Sizes of the given data sets

bdata<-(file.info("C:/Users/nirma/Documents/Coursera/Data Science/Data Science Capstone/final/en_US/en_US.blogs.txt")$size)/1024/1024
tdata<-(file.info("C:/Users/nirma/Documents/Coursera/Data Science/Data Science Capstone/final/en_US/en_US.twitter.txt")$size)/1024/1024
ndata<-(file.info("C:/Users/nirma/Documents/Coursera/Data Science/Data Science Capstone/final/en_US/en_US.news.txt")$size)/1024/1024

sprintf("The en_US.blogs.txt file is: %s Megabytes", bdata)
## [1] "The en_US.blogs.txt file is: 200.424207687378 Megabytes"
sprintf("The en_US.twitter.txt file is: %s Megabytes", tdata)
## [1] "The en_US.twitter.txt file is: 159.364068984985 Megabytes"
sprintf("The en_US.news.txt file is: %s Megabytes", ndata)
## [1] "The en_US.news.txt file is: 196.277512550354 Megabytes"

Number of lines in the given data sets

twitterdata<-file("C:/Users/nirma/Documents/Coursera/Data Science/Data Science Capstone/final/en_US/en_US.twitter.txt", open="rb")
total_lines<- 0L 
while(length(chunk<-readBin(twitterdata,"raw", 65536))>0){
  total_lines<-total_lines+sum(chunk==as.raw(10L))
}
close(twitterdata)

blogsdata<-file("C:/Users/nirma/Documents/Coursera/Data Science/Data Science Capstone/final/en_US/en_US.blogs.txt", open="rb")
total_lines0<-0L
while(length(chunk<-readBin(blogsdata,"raw", 65536))>0){
  total_lines0<-total_lines0+sum(chunk==as.raw(10L))
}
close(blogsdata)

newsdata<-file("C:/Users/nirma/Documents/Coursera/Data Science/Data Science Capstone/final/en_US/en_US.news.txt", open="rb")
total_lines1<-0L
while(length(chunk<-readBin(newsdata,"raw", 65536))>0){
  total_lines1<-total_lines1+sum(chunk==as.raw(10L))
}
close(newsdata)

sprintf("The en_US.twitter.txt file has: %s Lines", total_lines)
## [1] "The en_US.twitter.txt file has: 2360148 Lines"
sprintf("The en_US.blogs.txt file has: %s Lines", total_lines0)
## [1] "The en_US.blogs.txt file has: 899288 Lines"
sprintf("The en_US.news.txt file has: %s Lines", total_lines1)
## [1] "The en_US.news.txt file has: 1010242 Lines"
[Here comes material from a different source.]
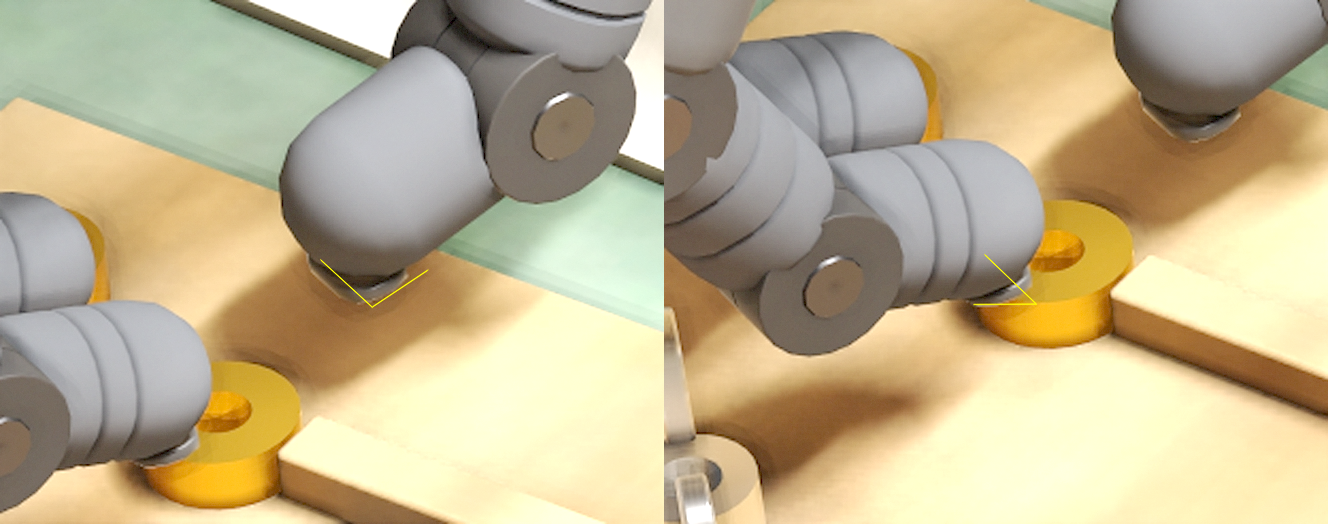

*** Measuring the length of the longest line seen in any of the three en_US data sets ***

blogsdata<-file("C:/Users/nirma/Documents/Coursera/Data Science/Data Science Capstone/final/en_US/en_US.blogs.txt", open="rb")
twitterdata<-file("C:/Users/nirma/Documents/Coursera/Data Science/Data Science Capstone/final/en_US/en_US.twitter.txt", open="rb")
newsdata<-file("C:/Users/nirma/Documents/Coursera/Data Science/Data Science Capstone/final/en_US/en_US.news.txt", open="rb")
#Reading Lines
blogsdata_lines<-readLines(blogsdata, warn=FALSE, encoding="UTF-8")
close(blogsdata)
blogsdata_L<-summary(nchar(blogsdata_lines))[6]
blogsdata_L
##  Max. 
## 40833
twitterdata_lines<-readLines(twitterdata, warn=FALSE, encoding="UTF-8")
close(twitterdata)
twitterdata_L<-summary(nchar(twitterdata_lines))[6]
twitterdata_L
## Max. 
##  140
newsdata_lines<-readLines(newsdata, warn=FALSE, encoding="UTF-8")
close(newsdata)
newsdata_L<-summary(nchar(newsdata_lines))[6]
newsdata_L
##  Max. 
## 11384

Tasks to accomplish

Taking random samples of the data for easy analyses

set.seed(0916)
sample_blog<-sample(blogsdata_lines, length(blogsdata_lines)*0.05)
sample_twitter<-sample(twitterdata_lines, length(twitterdata_lines)*0.05)
sample_news<-sample(newsdata_lines, length(newsdata_lines)*0.05)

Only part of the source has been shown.